After the epitaxial thin film was grown, the surface morphology of the obtained epitaxial thin film was observed with a Nomarski optical microscope. However, it was found that the through-hole defect was inherited by the epitaxial thin film as it was.

[0030]

As described above, according to the present invention,
By the improved Rayleigh method using a seed crystal, a high-quality SiC single crystal having few linear void defects can be grown with good reproducibility.
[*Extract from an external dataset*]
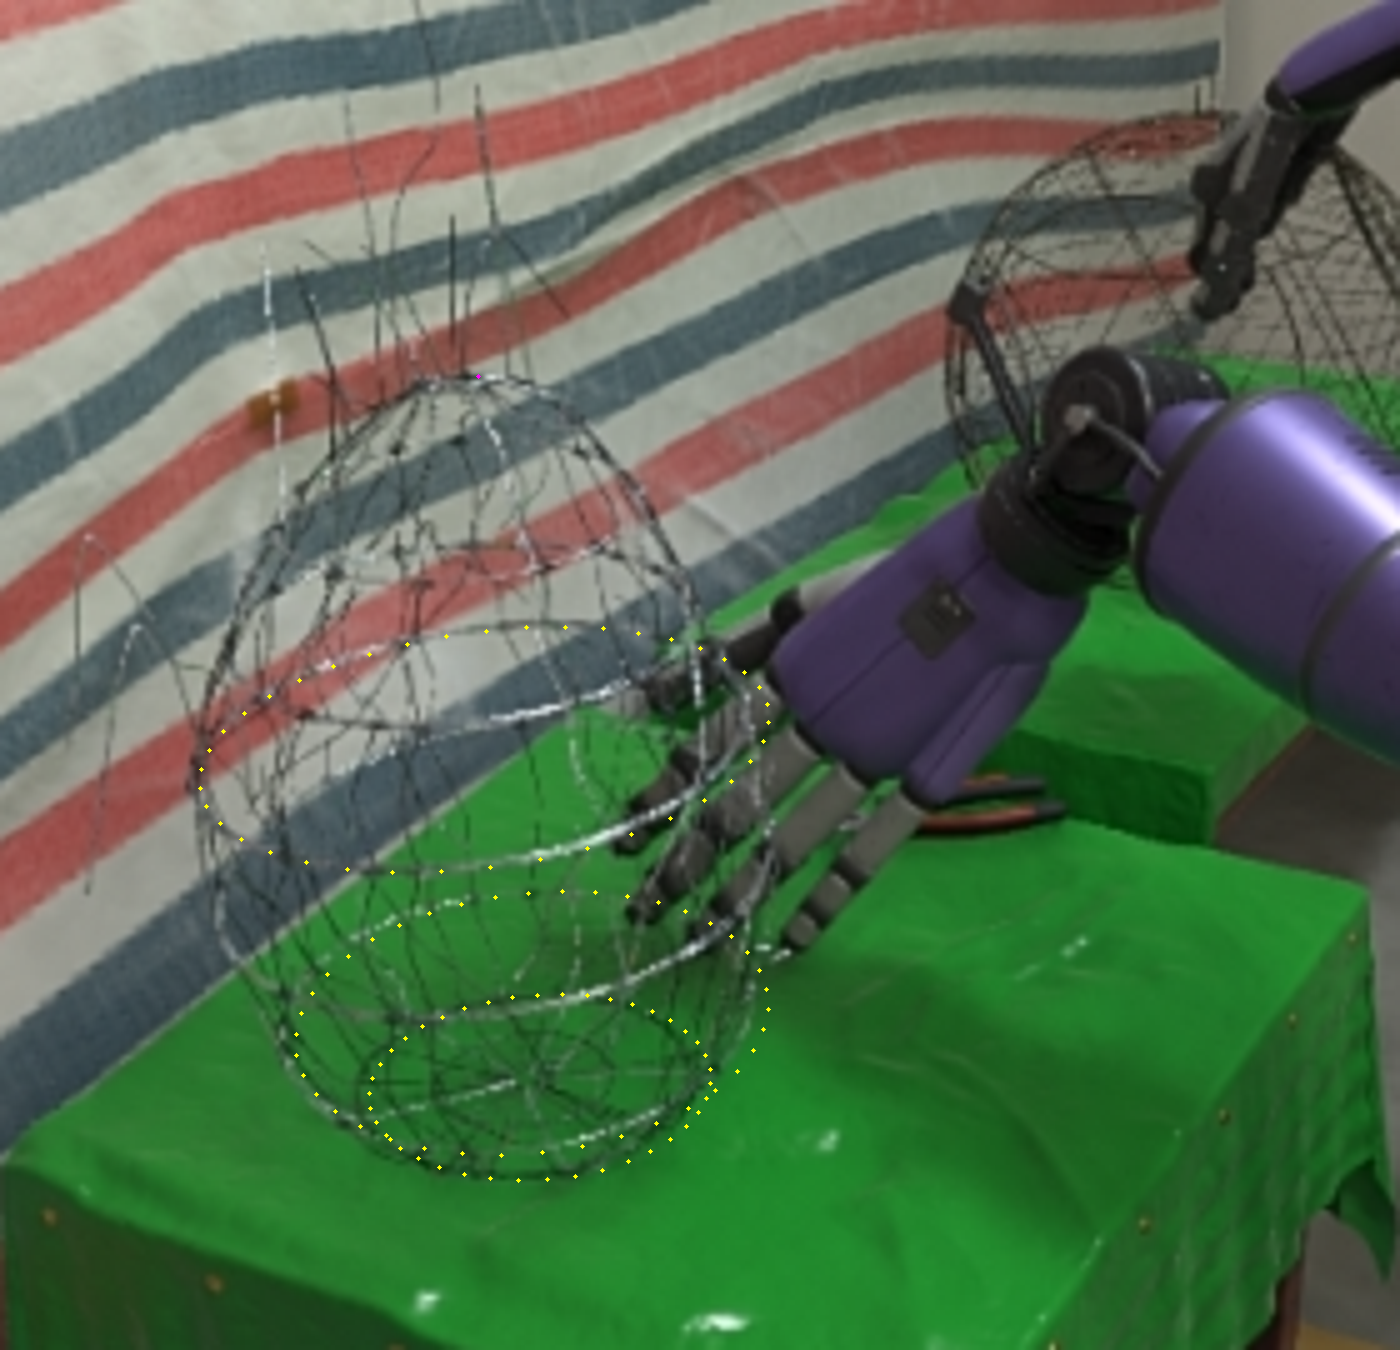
By using a SiC single crystal wafer cut from such a crystal, a blue light emitting element having excellent optical characteristics and a high withstand voltage / environmentally resistant electronic device having excellent electrical characteristics can be manufactured at low cost.
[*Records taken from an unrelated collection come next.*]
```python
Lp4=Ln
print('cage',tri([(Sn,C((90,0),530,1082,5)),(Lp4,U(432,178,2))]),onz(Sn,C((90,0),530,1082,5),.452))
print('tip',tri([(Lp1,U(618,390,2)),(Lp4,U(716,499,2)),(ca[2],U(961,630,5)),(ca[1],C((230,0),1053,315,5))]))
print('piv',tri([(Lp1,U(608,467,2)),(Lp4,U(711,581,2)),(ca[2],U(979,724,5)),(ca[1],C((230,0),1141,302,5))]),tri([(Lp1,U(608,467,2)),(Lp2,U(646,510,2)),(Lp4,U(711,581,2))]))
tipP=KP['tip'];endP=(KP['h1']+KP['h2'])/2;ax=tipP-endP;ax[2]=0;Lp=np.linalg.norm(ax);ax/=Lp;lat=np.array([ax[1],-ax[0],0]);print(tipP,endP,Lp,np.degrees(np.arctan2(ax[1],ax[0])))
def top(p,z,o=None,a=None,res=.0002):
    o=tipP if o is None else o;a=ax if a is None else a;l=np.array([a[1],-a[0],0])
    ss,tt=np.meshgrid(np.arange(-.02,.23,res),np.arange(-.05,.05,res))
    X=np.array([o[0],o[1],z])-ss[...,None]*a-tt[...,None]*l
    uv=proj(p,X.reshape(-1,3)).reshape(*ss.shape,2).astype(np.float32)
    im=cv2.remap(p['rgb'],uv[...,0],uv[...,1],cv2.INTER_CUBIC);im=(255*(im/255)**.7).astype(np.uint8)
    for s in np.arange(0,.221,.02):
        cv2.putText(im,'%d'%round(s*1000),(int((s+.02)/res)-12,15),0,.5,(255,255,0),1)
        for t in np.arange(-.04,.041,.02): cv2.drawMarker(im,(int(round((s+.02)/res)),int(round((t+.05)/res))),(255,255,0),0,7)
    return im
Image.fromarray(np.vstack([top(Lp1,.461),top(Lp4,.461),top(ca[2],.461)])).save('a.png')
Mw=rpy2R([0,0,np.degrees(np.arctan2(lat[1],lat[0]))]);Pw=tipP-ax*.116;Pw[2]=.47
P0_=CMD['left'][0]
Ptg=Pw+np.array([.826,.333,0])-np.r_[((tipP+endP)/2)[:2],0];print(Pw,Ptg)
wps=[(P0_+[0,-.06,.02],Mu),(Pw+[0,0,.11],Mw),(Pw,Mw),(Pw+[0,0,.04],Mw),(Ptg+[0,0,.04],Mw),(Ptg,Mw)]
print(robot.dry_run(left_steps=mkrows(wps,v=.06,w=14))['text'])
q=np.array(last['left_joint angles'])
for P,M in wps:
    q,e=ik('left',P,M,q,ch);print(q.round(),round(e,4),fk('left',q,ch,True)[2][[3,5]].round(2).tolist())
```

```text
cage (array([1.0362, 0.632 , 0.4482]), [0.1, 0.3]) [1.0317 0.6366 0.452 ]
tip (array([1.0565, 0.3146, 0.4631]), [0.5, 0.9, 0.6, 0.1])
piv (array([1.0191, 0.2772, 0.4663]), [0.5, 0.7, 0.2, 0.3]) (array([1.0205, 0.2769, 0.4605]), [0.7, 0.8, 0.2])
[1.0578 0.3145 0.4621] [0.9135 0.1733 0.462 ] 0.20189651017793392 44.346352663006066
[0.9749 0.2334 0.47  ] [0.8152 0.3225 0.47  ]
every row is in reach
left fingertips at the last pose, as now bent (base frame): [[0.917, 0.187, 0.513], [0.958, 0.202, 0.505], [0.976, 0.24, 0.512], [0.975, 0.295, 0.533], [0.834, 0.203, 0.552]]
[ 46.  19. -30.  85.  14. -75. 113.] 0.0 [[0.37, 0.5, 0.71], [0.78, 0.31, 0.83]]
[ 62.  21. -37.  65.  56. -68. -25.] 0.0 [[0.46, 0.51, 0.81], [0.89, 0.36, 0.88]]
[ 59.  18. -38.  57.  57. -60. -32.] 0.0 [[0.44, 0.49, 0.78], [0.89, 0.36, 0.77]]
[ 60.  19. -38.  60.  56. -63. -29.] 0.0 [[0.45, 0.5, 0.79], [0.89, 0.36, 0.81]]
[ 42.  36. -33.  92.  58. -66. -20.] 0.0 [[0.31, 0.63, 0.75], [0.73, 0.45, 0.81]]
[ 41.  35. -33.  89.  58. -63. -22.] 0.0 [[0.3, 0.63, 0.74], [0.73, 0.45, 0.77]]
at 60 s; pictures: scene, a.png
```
[Brief description of the drawings]

FIG. 1 is a diagram illustrating the principle of the improved Rayleigh method.

FIG. 2 is a diagram illustrating an effect of the present invention.
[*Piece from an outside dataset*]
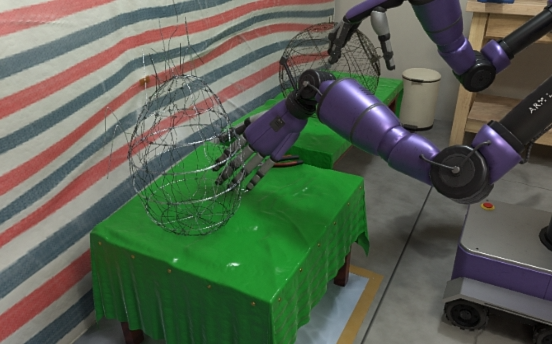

FIG. 3 is a configuration diagram showing an example of a single crystal growth apparatus used in the manufacturing method of the present invention.

[Explanation of symbols]

 Reference Signs List 1 seed crystal (SiC single crystal) 2 seed crystal fixing screw (made of graphite) 3 SiC powder raw material 4 graphite crucible 5 graphite crucible lid 6 double quartz tube 7 support rod 8 heat insulating material (graphite felt) 9 work coil Reference Signs List 10 Ar gas pipe 11 Mass flow controller for Ar gas 12 Vacuum exhaust device

 ──────────────────────────────────────────────────続 き Continued on the front page (72) Inventor Tatsuo Fujimoto 20-1 Shintomi, Futtsu City, Chiba Prefecture Nippon Steel Corporation Technology Development Division (72) Inventor Takashi Aigo 20-1 Shintomi, Futtsu City, Chiba Prefecture New Japan (72) Inventor Hirokatsu Yashiro 20-1 Shintomi, Futtsu-shi, Chiba F-term in the Technology Development Division of Nippon Steel Corporation (reference) 4G077 AA02 BE08 DA18 EG11 TF02

Claims (8)

[Claims] 1. A method for producing a silicon carbide single crystal ingot, comprising a step of growing a silicon carbide single crystal on a seed crystal by a sublimation recrystallization method, wherein the seed crystal rear surface and the crucible to which the seed crystal is mounted are provided. A method for producing a silicon carbide single crystal ingot, comprising: flattening a surface of a lid portion; and attaching the seed crystal by physically bringing both surfaces into close contact with each other. 2. The method for producing a silicon carbide single crystal ingot according to claim 1, wherein an average roughness (Ra) of the back surface of the seed crystal and the surface of the crucible lid portion subjected to the flattening treatment is 5 μm or less. 3. The method for producing a silicon carbide single crystal ingot according to claim 2, wherein an average roughness (Ra) of the back surface of the seed crystal and the surface of the crucible lid portion subjected to the flattening treatment is 1 μm or less. 4. A method for mounting a seed crystal for growing a silicon carbide single crystal used in a sublimation recrystallization method on a surface of a crucible lid, wherein a back surface of the seed crystal and a surface of the crucible lid on which the seed crystal is mounted are mounted. A method for mounting a seed crystal for growing a silicon carbide single crystal, in which an average roughness (Ra) is 5 μm or less and a seed crystal is mounted by physically adhering the two. 5. The method for mounting a seed crystal for growing a silicon carbide single crystal according to claim 4, wherein the average roughness (Ra) of the back surface of the seed crystal and the surface of the crucible lid on which the seed crystal is mounted is 1 μm or less. . 6. A silicon carbide single crystal ingot obtained by the production method according to claim 1, wherein the diameter of the ingot is 50 mm or more. Crystal ingot. 7. A silicon carbide single crystal substrate obtained by cutting and polishing the silicon carbide single crystal ingot according to claim 6. 8. A silicon carbide single crystal epitaxial wafer formed by epitaxial growth on the silicon carbide single crystal substrate according to claim 7.